= William Walsh (piper) =

William Walsh (1859-after 1913) was an Irish piper.

Walsh was a native of Oughterard, County Galway, a Gaeilgeoir, and musically self-taught. He emigrated to the United States with his parents, eventually joining the Chicago police force. He participated and won the Gaelic Feis in that city in July 1912, and again in 1913.

He provided O'Neill with some information concerning obscure Connacht pipers:

"Through the kindness of Officer William Walsh of the Chicago police force, we present the names of some Connacht pipers unknown to fame, as they had never rambled beyond the confines of their native province.

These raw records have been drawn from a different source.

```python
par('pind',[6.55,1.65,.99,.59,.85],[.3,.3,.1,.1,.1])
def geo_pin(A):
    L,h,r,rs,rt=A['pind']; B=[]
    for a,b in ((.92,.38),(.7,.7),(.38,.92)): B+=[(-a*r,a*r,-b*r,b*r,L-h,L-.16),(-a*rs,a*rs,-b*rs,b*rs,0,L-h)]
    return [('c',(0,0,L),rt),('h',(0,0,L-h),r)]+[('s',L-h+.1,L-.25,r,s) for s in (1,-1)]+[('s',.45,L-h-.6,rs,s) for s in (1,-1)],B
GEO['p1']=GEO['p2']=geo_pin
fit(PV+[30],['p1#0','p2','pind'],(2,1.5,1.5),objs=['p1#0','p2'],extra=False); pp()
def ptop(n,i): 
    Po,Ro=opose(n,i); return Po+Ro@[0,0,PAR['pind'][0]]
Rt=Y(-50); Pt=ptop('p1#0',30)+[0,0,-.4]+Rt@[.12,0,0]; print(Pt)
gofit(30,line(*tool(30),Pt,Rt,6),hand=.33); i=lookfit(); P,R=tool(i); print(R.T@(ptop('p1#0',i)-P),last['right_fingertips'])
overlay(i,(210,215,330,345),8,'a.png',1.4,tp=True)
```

Though a native of Oughterard, County Galway, Officer Walsh is an accomplished "Highland piper," and a writer of pipe music."

"Between the fifties and eighties of the nineteenth century there rambled through the said county, "Paddy" Green, a blind piper from Tuam; "Paddy" Kilkenny, who hailed from Clifden; and John Lennan of Kilkerin, who achieved considerable repute throughout Connemara."

"Martin Moran was a native of County Mayo, and Charles Daly, though born in Clara, spent most of his time in Galway. There was another piper, known only by the name "Eunachaun," who for neatly thirty years enjoyed enviable popularity in Iarconnacht. No wedding or christening could be properly celebrated without the piper and his music in that district or in Connemara in the "good old times."